Analysis of Matrix Data

Objective

The objective of this course is to study high-dimensional statistics problems in order to highlight three fundamental ideas in this area that can subsequently be applied to many other problems related to data science. We briefly outline these principles:

A large amount of real-world data belongs to high-dimensional spaces in which classical statistical methods are ineffective (see "curse of dimensionality"). However, most of this data is structured. As a result, the "true" dimension of the problem is no longer that of the ambient space but rather that of the structure that contains the useful information of the data. This is referred to as structured or sparse data. Constructing bases or dictionaries that reveal the low-dimensional structures of this data is an important component of high-dimensional statistics.

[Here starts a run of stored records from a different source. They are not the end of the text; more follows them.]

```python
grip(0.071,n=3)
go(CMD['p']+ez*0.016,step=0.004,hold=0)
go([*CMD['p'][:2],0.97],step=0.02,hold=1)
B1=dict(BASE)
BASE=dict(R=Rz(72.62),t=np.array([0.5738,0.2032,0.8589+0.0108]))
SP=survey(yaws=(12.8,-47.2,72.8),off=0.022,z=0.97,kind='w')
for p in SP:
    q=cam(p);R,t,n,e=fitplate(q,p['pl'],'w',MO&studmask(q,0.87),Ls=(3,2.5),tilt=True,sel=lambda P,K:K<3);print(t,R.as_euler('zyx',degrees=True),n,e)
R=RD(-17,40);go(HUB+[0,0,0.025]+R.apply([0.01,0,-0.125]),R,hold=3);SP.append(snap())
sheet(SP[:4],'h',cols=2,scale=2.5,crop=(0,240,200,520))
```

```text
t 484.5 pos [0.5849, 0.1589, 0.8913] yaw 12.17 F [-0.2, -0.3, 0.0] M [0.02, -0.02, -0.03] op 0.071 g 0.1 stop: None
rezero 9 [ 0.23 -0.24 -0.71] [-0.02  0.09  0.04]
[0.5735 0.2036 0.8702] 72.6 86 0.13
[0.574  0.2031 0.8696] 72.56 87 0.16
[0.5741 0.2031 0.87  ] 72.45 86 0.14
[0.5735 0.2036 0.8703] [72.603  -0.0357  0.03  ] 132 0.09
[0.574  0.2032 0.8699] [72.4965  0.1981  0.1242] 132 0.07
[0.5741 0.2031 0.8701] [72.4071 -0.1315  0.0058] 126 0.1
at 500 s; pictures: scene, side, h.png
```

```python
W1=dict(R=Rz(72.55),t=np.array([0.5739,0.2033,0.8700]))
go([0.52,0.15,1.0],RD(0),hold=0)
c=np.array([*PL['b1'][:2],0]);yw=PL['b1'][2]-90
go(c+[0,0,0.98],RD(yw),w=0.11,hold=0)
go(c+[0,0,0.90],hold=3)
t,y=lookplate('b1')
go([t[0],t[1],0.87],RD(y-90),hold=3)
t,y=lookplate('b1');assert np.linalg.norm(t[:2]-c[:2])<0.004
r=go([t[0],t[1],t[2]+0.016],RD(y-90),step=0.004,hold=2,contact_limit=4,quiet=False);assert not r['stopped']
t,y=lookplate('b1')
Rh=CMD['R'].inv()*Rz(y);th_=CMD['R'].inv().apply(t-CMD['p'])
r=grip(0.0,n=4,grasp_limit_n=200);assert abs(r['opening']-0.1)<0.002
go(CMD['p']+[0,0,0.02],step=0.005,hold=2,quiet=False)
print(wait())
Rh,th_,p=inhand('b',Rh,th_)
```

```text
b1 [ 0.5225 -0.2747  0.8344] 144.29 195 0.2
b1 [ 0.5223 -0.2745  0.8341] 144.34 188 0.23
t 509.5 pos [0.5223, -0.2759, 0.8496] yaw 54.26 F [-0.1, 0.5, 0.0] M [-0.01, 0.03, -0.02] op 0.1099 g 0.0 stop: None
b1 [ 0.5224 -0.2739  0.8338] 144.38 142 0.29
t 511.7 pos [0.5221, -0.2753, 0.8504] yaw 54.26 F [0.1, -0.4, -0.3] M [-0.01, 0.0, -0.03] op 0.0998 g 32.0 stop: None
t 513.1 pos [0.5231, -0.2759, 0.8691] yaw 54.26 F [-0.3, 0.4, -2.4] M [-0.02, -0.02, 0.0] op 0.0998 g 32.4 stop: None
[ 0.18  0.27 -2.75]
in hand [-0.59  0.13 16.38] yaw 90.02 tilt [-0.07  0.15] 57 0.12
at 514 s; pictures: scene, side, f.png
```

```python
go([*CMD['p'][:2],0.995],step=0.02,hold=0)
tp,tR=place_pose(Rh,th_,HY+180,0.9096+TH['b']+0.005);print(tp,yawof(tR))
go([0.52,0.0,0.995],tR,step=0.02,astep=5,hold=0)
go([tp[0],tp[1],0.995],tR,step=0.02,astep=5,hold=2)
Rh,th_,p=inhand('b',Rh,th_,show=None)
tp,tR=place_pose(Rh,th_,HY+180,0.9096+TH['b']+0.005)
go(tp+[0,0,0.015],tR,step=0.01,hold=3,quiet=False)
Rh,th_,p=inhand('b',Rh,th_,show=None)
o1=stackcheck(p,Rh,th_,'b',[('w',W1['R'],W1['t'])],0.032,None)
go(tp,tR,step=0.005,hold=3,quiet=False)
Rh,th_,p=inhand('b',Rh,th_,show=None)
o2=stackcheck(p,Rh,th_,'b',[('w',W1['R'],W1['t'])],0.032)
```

At first glance, finding these low-dimensional structures seems to require a combinatorial search in a high-dimensional space. Such procedures are impractical. Therefore, an important aspect of high-dimensional statistics is to propose and analyze algorithms that can be implemented even in high-dimensional spaces. Two approaches have received particular attention: convex relaxation (coupled with the convex optimization toolbox) and iterative algorithms, which sometimes allow solving non-convex optimization problems.

Finally, the third component is the role played by randomness in high-dimensional statistics. It turns out that low-dimensional structures are generally revealed by random objects, and so far, deterministic methods have not been able to uncover these structures as efficiently as, for example, random matrices.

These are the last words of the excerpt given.